The Data on Falsified Research

The question, of course, is why. Falsification of data would lead to disastrous consequences for the researcher and the institution where the researcher served if proven. Lying in this way could lead to lawsuits, termination, and public humiliation. Why take that risk?

How Institutions Teach Ethics

Bad behavior is possible, even among those who one would think should know better. One philosopher argues for a separation between what an ethics instructor teaches and how the instructor behaves. “Ethicists are supposed to be scholars, not saints.”[7]

This assumption is precisely what is wrong with instruction in ethics in our colleges and universities. They teach ethics as a subject to be mastered, not a way of life; they teach ethics as a field to be grasped not a way of living the good life. Behavior is as irrelevant to the academic study of ethics as it is to the study of medieval metallurgy. As long as one does not cheat in the class, what does it matter how they behave outside the class?

In most undergraduate and graduate institutions, professors and instructors teach ethics as a series of systems. To learn ethics is to learn Natural Law theory, Relativism, Feminist Ethics, Evolutionary Ethics, Virtue theory, Egoism, Altruism, Utilitarianism, Objectivism, Deontological ethics, Value Theory, and others. Each theory is then a field of inquiry in itself. One could master each field of inquiry, and not be a good person. In that sense, training in ethics cannot teach students to be ethical people. It cannot do that as a result of its design.

If institutions teach ethics as a field of inquiry and not as a skill, training in ethics will not result in more ethical behavior from students. Worse, whatever behavior a person wants to justify, he or she can find a system that will justify it. In terms of teaching one to be ethical, this process might be worse than not training in ethics whatsoever.

 

Immoral Moral Philosophers

 

The Ancient Greeks

The ancient Greeks used to argue that to be a good person, to be ethical, required one to know the good. If one could know the good they would naturally have the good as the highest goal of their life. Having the good as their final goal, people would do it out of habit. Instruction would no longer be necessary because knowing the good would mean doing it. Conversely, doing evil meant that one had not fully grasped the good.

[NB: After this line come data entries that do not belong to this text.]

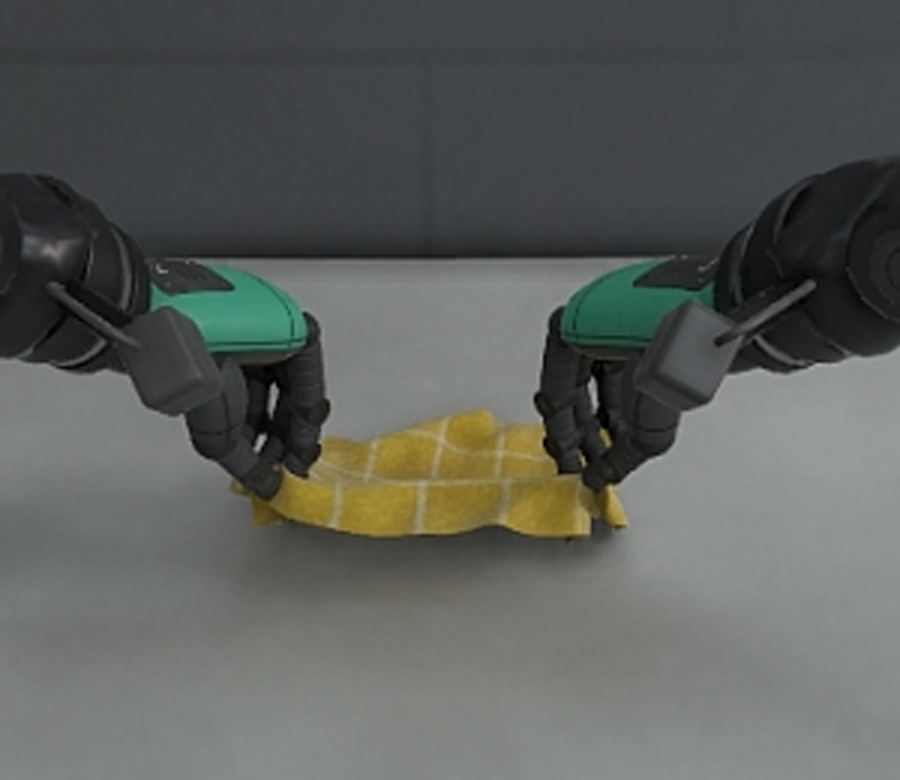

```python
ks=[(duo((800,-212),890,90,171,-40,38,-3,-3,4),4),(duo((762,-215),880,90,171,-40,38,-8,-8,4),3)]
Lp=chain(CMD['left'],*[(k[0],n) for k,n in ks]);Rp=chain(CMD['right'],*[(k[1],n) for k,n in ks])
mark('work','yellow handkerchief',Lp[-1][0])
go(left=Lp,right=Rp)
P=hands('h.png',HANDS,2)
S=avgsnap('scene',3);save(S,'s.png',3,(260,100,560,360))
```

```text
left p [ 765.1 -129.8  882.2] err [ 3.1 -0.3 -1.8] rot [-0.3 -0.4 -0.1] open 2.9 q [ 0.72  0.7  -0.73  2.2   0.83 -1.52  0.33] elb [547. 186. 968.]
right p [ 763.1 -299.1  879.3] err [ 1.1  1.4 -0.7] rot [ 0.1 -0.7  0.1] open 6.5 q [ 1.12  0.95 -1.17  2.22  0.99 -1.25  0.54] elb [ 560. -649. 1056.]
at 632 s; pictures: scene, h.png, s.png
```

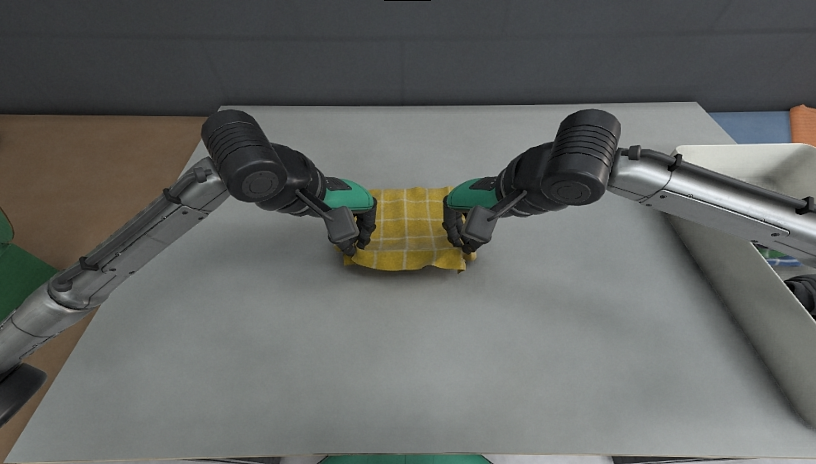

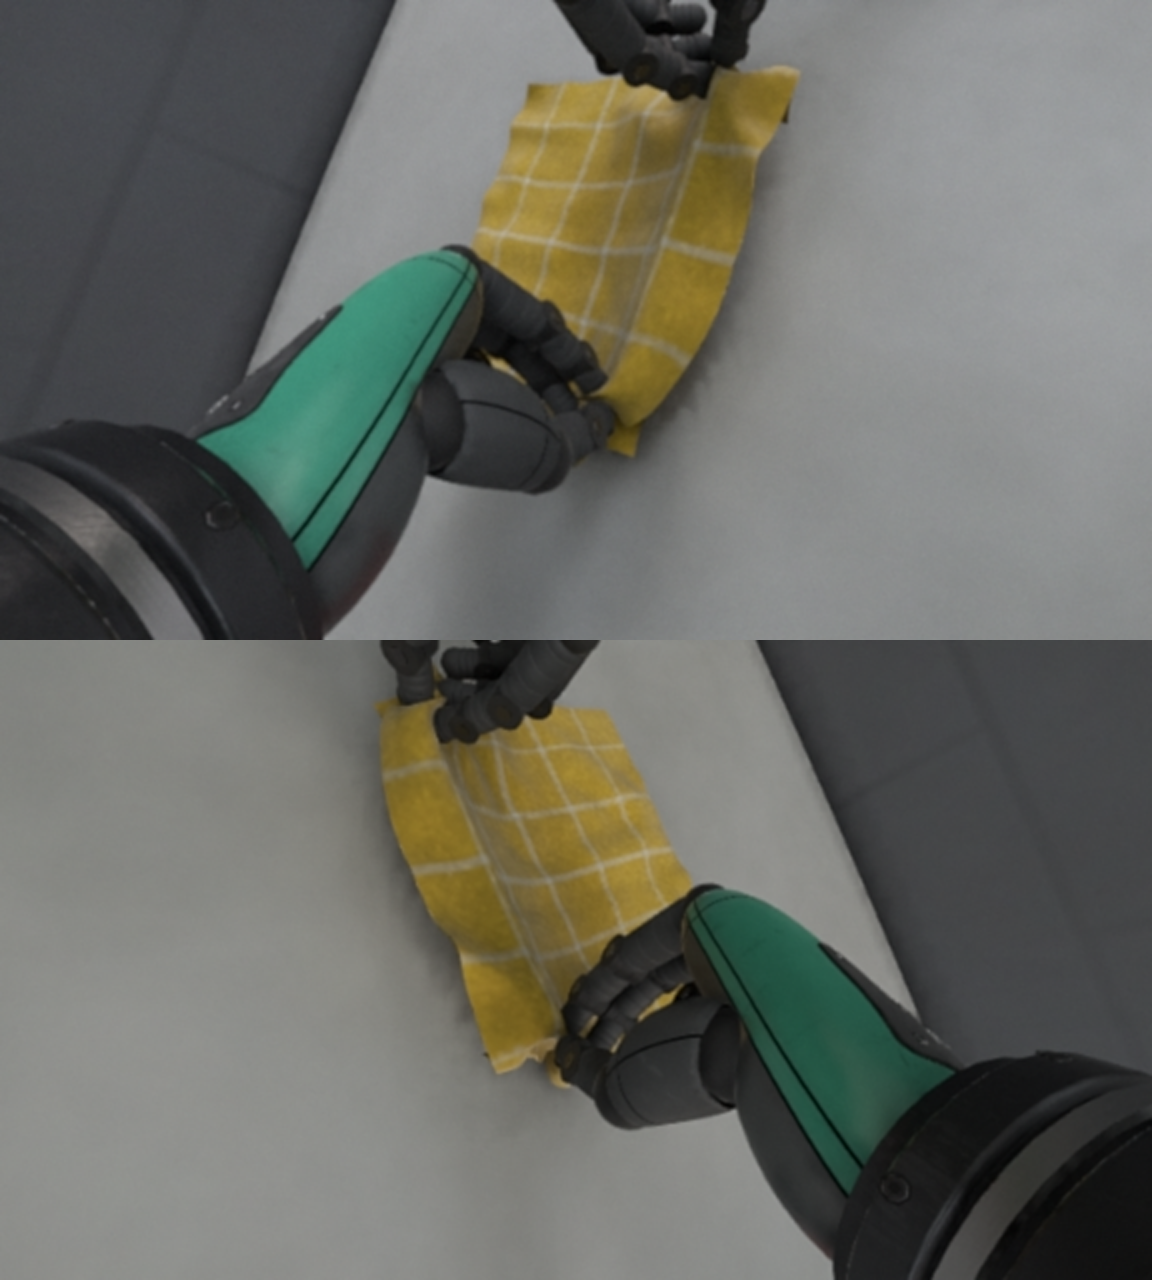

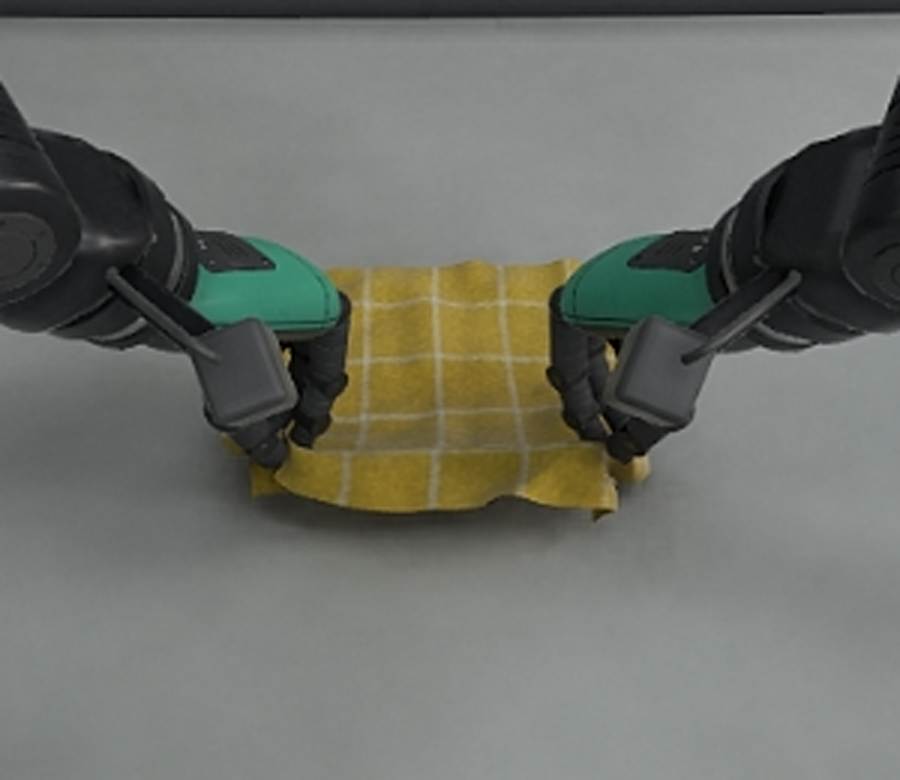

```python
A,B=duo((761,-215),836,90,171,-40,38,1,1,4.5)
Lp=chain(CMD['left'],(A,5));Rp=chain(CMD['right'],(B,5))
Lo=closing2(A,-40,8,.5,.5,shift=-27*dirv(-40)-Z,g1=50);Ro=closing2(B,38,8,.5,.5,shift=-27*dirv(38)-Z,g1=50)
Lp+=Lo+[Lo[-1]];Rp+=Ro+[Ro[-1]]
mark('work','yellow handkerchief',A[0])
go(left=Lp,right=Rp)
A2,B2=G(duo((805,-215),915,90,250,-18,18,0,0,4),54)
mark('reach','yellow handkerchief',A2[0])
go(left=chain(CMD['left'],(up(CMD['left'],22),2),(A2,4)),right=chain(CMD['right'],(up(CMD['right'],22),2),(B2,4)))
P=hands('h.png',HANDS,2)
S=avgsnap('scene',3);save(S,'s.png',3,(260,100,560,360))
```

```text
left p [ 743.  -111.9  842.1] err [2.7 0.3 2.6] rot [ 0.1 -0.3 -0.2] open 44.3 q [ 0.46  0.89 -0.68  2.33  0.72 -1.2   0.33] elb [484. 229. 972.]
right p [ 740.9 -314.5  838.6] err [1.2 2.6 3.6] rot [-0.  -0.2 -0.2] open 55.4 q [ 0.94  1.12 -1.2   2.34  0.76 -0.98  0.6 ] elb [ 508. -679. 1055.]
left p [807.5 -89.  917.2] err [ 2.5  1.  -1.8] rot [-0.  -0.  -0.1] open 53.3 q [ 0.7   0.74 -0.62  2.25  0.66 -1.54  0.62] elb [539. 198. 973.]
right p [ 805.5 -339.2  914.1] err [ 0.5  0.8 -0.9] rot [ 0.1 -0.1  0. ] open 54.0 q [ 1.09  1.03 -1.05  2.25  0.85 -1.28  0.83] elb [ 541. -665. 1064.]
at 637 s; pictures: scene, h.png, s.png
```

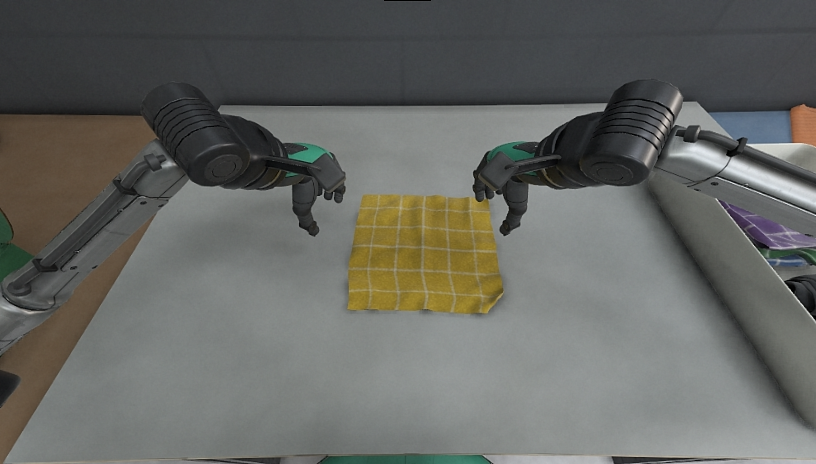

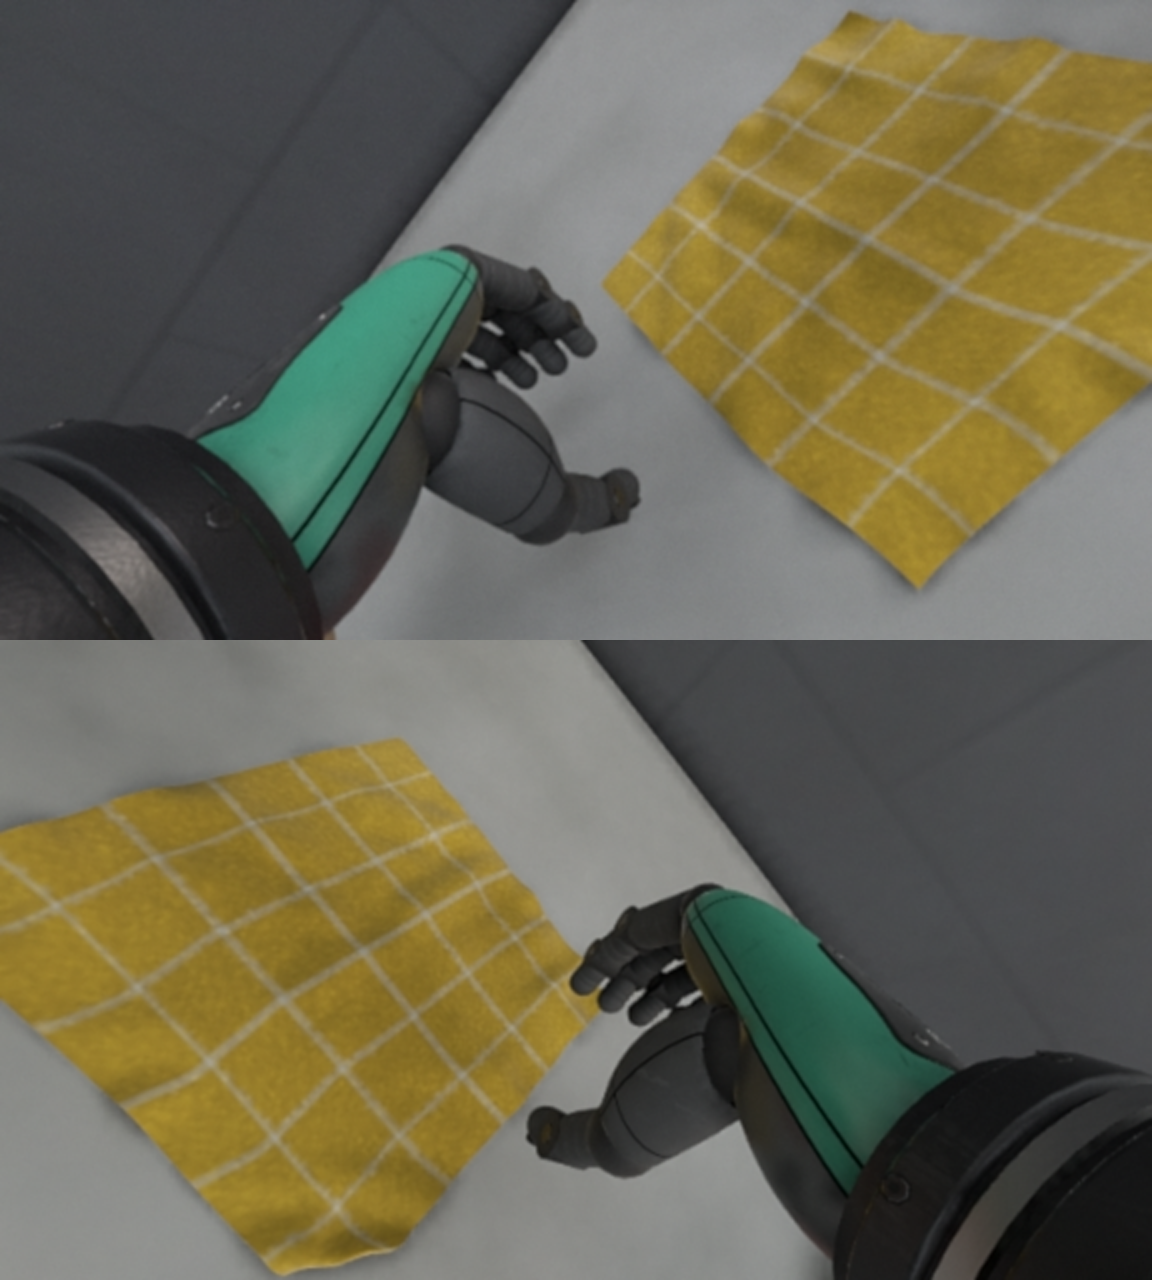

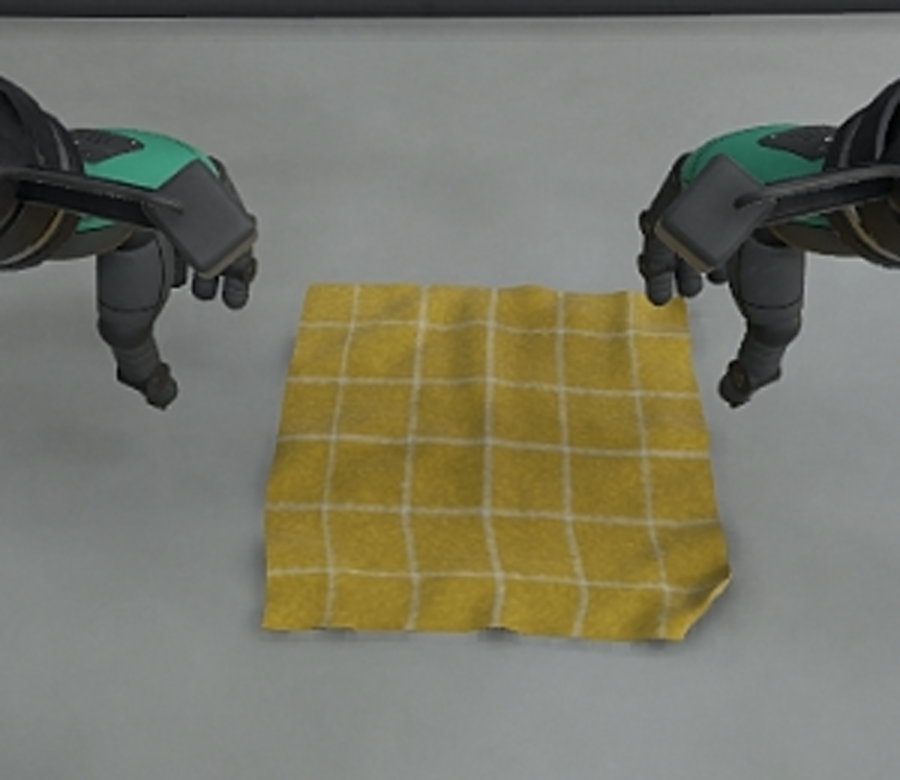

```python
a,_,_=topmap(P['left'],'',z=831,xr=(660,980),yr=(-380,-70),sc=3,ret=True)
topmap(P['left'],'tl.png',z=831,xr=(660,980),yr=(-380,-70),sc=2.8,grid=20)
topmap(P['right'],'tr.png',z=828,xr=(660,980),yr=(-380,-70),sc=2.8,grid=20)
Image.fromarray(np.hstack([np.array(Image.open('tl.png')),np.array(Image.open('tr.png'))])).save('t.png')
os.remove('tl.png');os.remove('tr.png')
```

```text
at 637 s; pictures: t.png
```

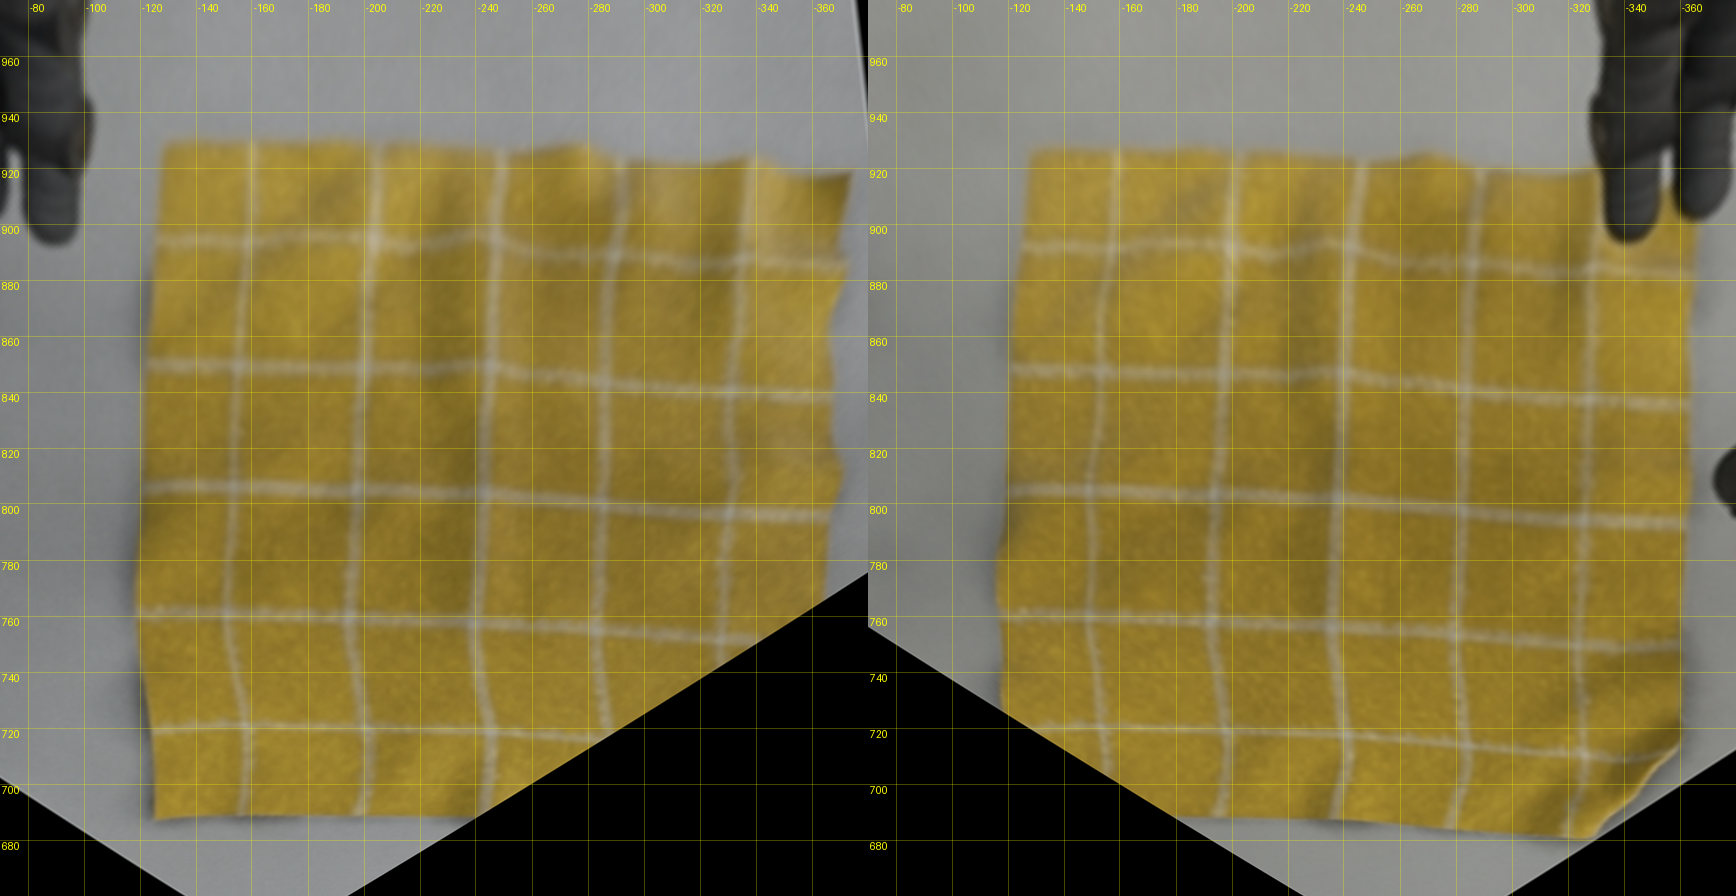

When I first studied Greek ethical systems as an undergraduate, I was not persuaded. I reasoned that we have a will and that will can be turned away from the good, regardless of our knowledge. I am still not exactly persuaded by the Greeks, but I do think they are on to something. What one thinks is the highest good will affect his or her behavior.

Gino Among the Greeks

For the moment, assume the charges against Gino are true. If she truly falsified data, there was a reason for it, and that reason had to be that she thought the benefits of falsifying the data outweighed the risks. She had an end in mind, a “good.” Perhaps it was gaining tenure or getting published. She could have thought that the funding she would gain by having published research was worth falsifying the data. These goals, however, fall far short of the good. Only by placing these secondary goals in place of the good could she have made such a determination. If she understood the good, she never would have made that choice. Like trading a new Ferrari for a 4th hand Yugo, it is something a reasonable person would never do.

While the good is difficult to define (it is an ideal that transcends definitions much the same way beauty and truth do), the good creates character. Character is the quality of a person’s life over time. It is character that makes life good not success or accolades.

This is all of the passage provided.